A section of this book speaks about Coca-Cola's CEO and his experience at Coke (my soft spot). He spend a good part of his life there, his father invented "entertainment advertising" and Jeffrey Dunn followed in his fathers footsteps. Until, he went to Brazil, a place where opportunity was knocking. Coke had planned on going to barrios (where many Brazilians live) sell small sodas, 6.7 ounces so they are more affordable... As Jeffrey Dunn walked through "an impoverished barrios in Rio de Janeiro, he had an epiphany... These people needed a lot of things, but they don't need a Coke. I almost threw up." ... Jeffery was later fired from Coke and is now doing work to "makeup for all the bad karma". He recently introduce the packaging and selling of "snack size baby carrots" to our grocery stores.
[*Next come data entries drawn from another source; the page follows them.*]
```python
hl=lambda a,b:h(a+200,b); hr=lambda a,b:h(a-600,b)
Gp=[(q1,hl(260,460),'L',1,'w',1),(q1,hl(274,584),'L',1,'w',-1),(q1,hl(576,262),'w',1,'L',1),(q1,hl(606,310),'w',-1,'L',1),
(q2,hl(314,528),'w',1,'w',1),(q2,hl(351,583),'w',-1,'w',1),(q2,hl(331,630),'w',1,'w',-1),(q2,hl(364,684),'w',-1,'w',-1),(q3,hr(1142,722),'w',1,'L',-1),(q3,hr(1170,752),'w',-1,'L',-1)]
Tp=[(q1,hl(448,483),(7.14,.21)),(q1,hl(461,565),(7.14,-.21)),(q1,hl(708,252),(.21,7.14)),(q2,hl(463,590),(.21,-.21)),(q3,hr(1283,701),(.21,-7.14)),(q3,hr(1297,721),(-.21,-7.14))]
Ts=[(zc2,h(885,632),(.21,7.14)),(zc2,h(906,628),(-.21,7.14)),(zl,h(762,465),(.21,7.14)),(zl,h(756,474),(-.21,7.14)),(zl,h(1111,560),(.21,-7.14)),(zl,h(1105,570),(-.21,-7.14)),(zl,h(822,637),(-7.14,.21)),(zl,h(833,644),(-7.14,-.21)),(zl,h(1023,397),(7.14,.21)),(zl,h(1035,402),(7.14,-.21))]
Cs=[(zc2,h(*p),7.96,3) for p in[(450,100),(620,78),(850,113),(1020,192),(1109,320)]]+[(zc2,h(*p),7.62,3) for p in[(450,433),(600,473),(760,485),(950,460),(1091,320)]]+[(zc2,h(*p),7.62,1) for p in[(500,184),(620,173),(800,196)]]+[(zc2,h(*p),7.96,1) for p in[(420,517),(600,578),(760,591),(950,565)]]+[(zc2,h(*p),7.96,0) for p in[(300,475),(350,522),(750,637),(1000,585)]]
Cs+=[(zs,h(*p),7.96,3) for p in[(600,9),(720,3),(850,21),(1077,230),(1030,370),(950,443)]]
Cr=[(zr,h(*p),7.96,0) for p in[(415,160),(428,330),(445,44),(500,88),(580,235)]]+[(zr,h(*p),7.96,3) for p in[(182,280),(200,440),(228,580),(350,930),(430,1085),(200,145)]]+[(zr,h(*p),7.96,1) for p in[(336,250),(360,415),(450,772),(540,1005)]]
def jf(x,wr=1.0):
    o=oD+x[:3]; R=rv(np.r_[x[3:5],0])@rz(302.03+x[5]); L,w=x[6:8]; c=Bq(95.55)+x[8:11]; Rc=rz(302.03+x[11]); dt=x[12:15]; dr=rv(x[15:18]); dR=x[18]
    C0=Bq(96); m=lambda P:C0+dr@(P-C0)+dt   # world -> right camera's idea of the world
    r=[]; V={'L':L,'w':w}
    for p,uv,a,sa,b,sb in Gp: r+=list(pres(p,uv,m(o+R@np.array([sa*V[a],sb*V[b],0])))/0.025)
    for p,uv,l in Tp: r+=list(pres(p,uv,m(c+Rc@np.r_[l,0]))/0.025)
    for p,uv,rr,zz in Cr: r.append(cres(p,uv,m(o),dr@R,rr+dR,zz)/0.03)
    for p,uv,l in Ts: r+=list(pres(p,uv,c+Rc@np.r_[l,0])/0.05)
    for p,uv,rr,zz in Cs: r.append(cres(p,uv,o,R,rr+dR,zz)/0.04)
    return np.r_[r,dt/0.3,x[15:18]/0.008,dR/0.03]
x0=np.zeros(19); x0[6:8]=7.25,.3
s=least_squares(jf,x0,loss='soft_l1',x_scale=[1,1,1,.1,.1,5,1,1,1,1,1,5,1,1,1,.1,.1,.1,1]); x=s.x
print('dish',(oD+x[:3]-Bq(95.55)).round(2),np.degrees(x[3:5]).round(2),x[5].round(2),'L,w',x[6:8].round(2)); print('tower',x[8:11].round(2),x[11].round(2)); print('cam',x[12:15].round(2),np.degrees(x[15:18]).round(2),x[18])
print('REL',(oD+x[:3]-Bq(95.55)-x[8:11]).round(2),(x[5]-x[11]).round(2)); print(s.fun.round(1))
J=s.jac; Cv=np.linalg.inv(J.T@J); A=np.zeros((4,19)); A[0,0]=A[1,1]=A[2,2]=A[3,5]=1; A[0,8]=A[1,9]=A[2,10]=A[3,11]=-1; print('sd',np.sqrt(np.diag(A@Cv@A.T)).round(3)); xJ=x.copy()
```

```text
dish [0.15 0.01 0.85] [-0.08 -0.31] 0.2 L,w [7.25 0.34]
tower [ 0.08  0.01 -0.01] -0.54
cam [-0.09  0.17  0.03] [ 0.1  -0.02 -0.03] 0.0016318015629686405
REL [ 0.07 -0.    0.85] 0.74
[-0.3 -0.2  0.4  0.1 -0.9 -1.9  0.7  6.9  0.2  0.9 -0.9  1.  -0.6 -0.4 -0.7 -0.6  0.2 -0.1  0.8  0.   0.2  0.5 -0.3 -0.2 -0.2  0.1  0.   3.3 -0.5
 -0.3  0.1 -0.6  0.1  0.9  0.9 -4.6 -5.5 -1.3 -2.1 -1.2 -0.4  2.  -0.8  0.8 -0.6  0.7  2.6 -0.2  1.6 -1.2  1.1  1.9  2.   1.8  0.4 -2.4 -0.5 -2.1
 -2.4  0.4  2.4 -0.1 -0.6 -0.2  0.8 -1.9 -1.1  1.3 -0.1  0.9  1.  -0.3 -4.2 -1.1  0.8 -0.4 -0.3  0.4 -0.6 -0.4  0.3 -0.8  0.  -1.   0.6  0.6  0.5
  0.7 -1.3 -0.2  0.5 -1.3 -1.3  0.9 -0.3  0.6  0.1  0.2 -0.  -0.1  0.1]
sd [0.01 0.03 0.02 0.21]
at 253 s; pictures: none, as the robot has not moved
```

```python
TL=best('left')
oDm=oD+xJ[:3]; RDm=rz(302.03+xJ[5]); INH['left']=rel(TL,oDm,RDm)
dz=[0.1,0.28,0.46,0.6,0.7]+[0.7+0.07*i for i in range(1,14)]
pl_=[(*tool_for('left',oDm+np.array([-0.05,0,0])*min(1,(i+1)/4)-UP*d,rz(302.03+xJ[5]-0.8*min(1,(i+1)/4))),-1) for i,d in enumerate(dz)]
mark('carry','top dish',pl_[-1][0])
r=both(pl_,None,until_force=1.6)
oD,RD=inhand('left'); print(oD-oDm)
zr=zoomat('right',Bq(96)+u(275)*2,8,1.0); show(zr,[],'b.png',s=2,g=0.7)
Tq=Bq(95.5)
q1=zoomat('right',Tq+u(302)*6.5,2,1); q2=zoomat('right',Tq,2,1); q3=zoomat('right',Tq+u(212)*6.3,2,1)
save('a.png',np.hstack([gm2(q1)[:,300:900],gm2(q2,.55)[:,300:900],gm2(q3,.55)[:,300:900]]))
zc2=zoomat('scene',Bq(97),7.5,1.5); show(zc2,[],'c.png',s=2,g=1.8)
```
This sounds crazy but it's true, think of a convenient store as a drug dealer or more importantly your child's drug dealer. They are set up to grab your kids get them hooked on the big three, Salt, Sugar & Fat. Our children are known to be more important to their business than any adult walking in their door. The more they eat the more they want and the point in all the food mixtures. Cheetos are a prime example of, "vanishing caloric density" a food that melts in your mouth telling your brain their are no calories and it needs more a never ending of more.
I could go on and on... It's a great book, it covers our body's natural reaction, government intervention, food science, sales (at all costs), obesity and our LOVE of cheap food. Even if it doesn't change your eating habits overnight, it's worth knowing about and understanding how our bodies react. For me realizing that the salt, sugar and fat in a lot of foods isn't in them to help with flavoring or naturally occurring in foods, like when I cook from scratch. The big three are included to manipulate our bodies to wanting more, therefore buying more and driving up prices- at any cost. I think after you read this book like many of the scientists in the book, you can't unknow something. Knowledge is king. If there is anything you walk away with, know that the food on the shelf today is 100% not the food we were raised on.